Последнее, что я увидел, было лицо Леонарда.

6

Сквозь тучи может солнце просиять,

Тебя зажечь лучом полдневным снова.

Час славы может стать твоим опять,

Грядущий день – сравняться с днем былого!

Джордж Байрон

Леонард стоял, опираясь на танк, в чёрном берете и полном обмундировании, он курил сигару и выглядел среди своих людей чрезвычайно уверенно и спокойно (если он вообще когда-то выглядел неспокойно), несмотря на то, что вокруг гремели выстрели и то и дело падали люди и больше не поднимались.

У меня создалось ощущение, будто стреляют сразу со всех сторон, и я не понимал, кто это делает и зачем, ведь линия фронта очень далеко.

Разве что – мелькнула догадка – это свои стреляют по своим…

Но что за бред, абсурд…

Гражданская война, у нас?

Не может быть…

Поток мыслей был прерван доктором, который напряжённо всматривался в меня и чем-то отирал мне лоб.

На тряпке была кровь.

Врач и сам был ранен – по виску у него сочилась струйка крови, но он не обращал на это внимания.

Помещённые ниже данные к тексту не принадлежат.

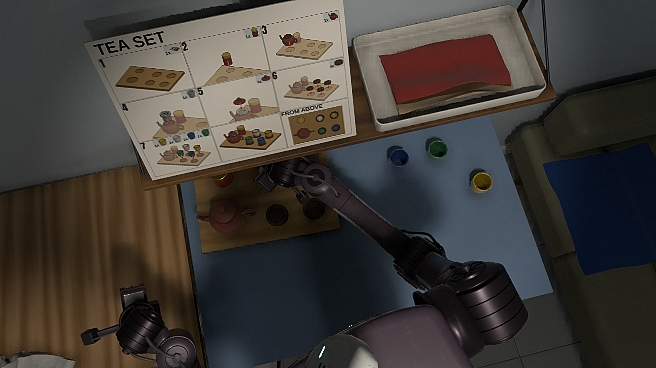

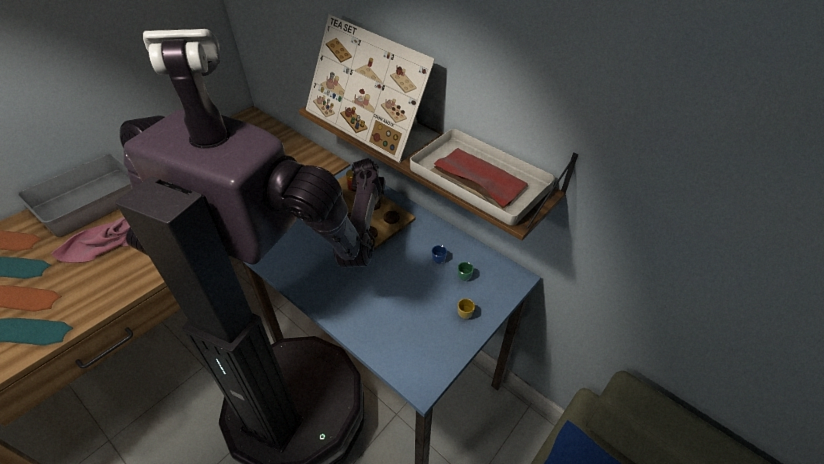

Увидев, что мне стало легче, его лицо несколько прояснилось, однако грусть и задумчивость обречённости не сходили с него, как печать Танатоса, а сыпавшаяся с потолка штукатурка и пыль очерчивали его лицо, как дешёвый грим в плохоньком театре, но, казалось, что его внешний вид волнует его меньше всего.

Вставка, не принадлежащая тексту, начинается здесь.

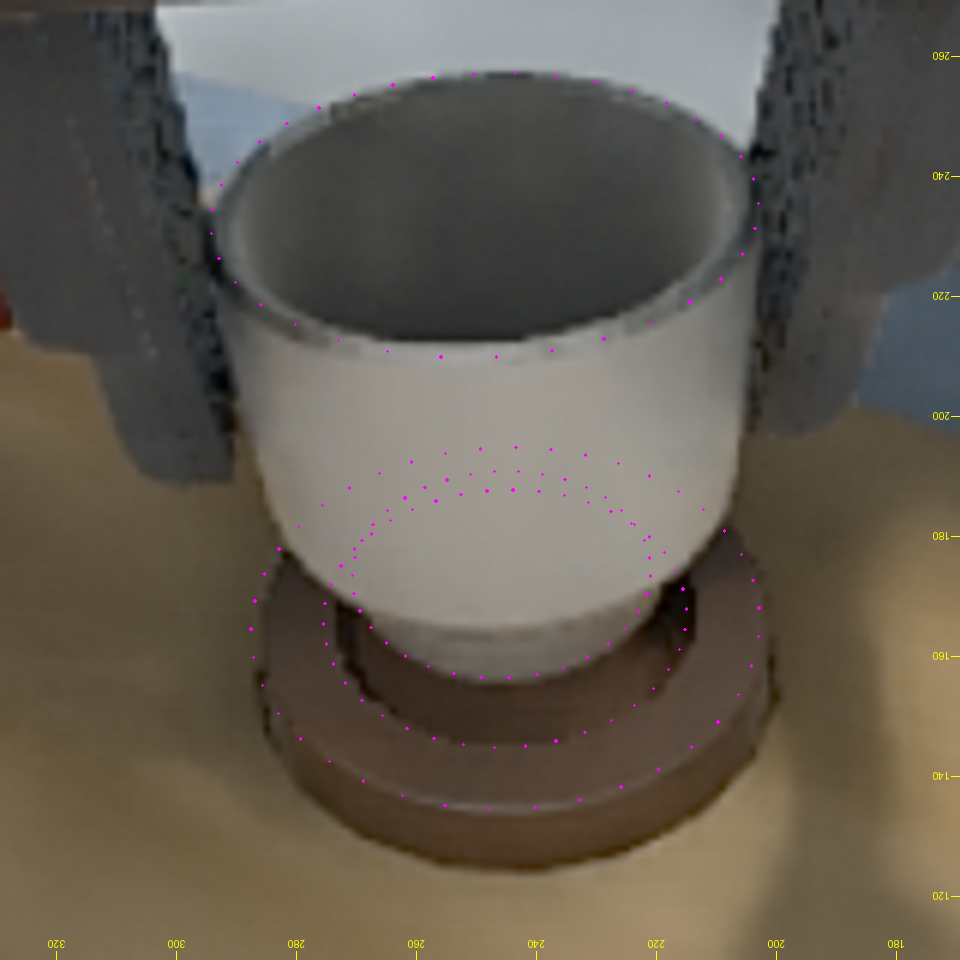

Я спросил его, что происходит – спросил с трудом и хрипло (я сорвал голос, по всей видимости), но он не ответил и просто молча покачал головой.

И я снова впал в небытие.

Лёжа во тьме и бессилии, я ощущал лишь, как мои мысли меланхолично находили друг друга, словно бактерии под микроскопом, проникали в других и пожирали третьих – без какой-либо конкретики или глубины, жизнь в них теплилась лишь самая примитивная, и на большее я не был способен, настолько меня измотали мои собственные душевные терзания и приглянулась в то же время в этом мутном бреду и затмении эта аллюзия, но всё же, из-за непроглядного мрака Морфея, до меня доносились какие-то отрывочные звуки – видимо, сражение продолжалось, правда, я не мог понять точнее, что именно происходит в нашем городе и почему доктор был так опечален.

Я не мог предположить даже самое худшее – настолько мои мысли были далеки от того, чтобы не только хоть мало мальски развиваться, но и захватить моё внимание, столь уставшее и рассеянное по всему пространству моего воображения.

Я лишь осознавал, что я ещё жив.

И, какой-то частью своего существования, я осознал, что видел Леонарда.

И произнёс его имя.

Когда я очнулся, доктор всё ещё обеспокоенно сидел надо мной.